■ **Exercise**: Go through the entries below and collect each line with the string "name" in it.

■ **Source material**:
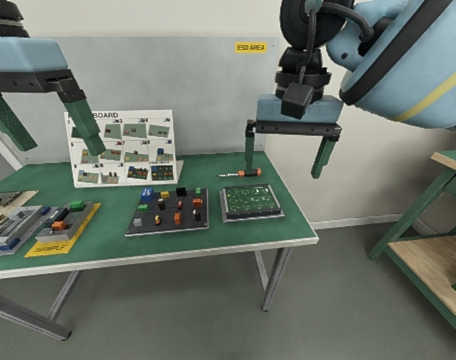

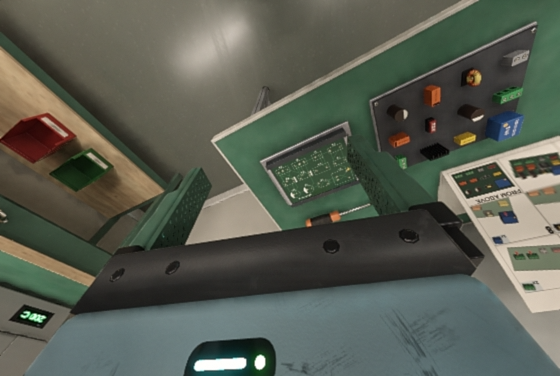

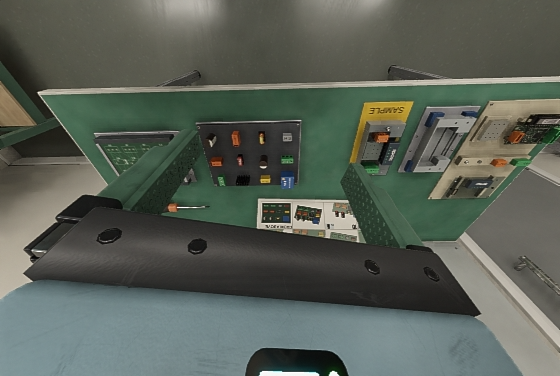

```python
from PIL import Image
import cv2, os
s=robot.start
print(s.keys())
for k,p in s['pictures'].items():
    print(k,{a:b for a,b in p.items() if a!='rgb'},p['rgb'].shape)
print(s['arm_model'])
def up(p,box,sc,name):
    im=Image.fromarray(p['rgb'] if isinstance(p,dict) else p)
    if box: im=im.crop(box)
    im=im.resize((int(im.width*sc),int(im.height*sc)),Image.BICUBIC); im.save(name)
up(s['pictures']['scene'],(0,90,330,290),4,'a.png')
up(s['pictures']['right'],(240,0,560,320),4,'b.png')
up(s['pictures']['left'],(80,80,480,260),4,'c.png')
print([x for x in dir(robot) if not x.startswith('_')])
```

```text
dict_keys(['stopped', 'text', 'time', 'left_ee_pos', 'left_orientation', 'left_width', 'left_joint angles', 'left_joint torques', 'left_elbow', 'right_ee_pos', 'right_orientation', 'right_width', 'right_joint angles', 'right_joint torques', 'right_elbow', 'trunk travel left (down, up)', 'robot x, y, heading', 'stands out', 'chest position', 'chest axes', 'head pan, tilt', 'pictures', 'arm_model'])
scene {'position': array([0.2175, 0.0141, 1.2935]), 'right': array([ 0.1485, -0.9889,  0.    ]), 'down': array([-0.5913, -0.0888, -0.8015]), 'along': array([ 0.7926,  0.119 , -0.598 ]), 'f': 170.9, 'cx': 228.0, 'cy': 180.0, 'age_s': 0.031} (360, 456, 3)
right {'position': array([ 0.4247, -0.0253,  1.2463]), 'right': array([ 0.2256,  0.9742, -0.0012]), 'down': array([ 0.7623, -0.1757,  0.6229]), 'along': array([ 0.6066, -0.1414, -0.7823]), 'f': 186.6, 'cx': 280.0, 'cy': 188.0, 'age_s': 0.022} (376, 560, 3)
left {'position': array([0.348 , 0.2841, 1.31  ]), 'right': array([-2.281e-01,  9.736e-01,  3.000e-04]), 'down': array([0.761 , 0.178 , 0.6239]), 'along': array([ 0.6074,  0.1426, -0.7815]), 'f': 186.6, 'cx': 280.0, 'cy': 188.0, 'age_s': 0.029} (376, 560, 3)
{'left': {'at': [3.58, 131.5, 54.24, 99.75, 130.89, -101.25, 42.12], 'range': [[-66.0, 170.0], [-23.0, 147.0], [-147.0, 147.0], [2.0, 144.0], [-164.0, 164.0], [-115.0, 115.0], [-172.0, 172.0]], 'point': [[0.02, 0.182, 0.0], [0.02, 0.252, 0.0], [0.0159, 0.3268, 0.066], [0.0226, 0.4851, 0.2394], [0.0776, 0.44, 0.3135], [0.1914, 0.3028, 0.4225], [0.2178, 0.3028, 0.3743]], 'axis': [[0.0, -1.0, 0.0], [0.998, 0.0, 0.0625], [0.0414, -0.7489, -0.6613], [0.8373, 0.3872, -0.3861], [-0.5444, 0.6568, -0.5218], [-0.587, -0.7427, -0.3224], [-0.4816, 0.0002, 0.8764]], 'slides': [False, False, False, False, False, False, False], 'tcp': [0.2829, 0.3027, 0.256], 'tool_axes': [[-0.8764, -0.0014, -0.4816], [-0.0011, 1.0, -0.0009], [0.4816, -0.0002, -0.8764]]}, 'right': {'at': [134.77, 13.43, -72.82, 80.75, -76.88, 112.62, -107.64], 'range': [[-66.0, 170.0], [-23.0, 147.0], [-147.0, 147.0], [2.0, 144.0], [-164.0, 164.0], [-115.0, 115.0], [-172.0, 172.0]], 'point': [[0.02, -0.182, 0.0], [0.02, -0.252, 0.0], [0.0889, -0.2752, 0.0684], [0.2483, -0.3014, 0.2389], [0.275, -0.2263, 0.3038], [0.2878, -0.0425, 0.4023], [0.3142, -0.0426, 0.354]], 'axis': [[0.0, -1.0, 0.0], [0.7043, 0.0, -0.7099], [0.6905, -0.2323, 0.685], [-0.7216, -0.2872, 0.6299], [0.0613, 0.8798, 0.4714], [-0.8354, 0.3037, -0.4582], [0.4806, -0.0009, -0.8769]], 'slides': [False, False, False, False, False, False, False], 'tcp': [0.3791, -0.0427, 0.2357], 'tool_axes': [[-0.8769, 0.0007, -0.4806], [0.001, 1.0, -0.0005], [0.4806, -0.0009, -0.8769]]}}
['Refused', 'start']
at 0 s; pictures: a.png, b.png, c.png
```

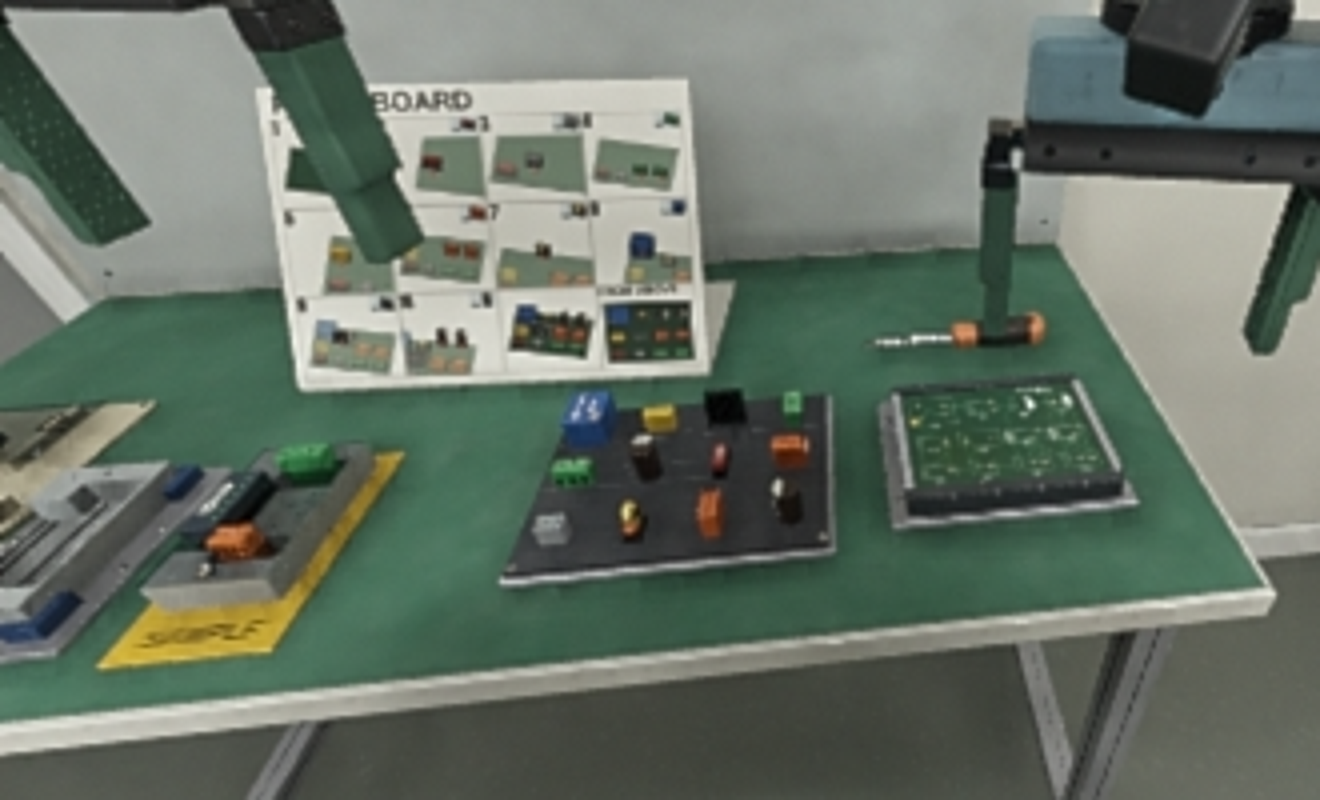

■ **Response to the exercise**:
def up(p,box,sc,name):
    im=im.resize((int(im.width*sc),int(im.height*sc)),Image.BICUBIC); im.save(name)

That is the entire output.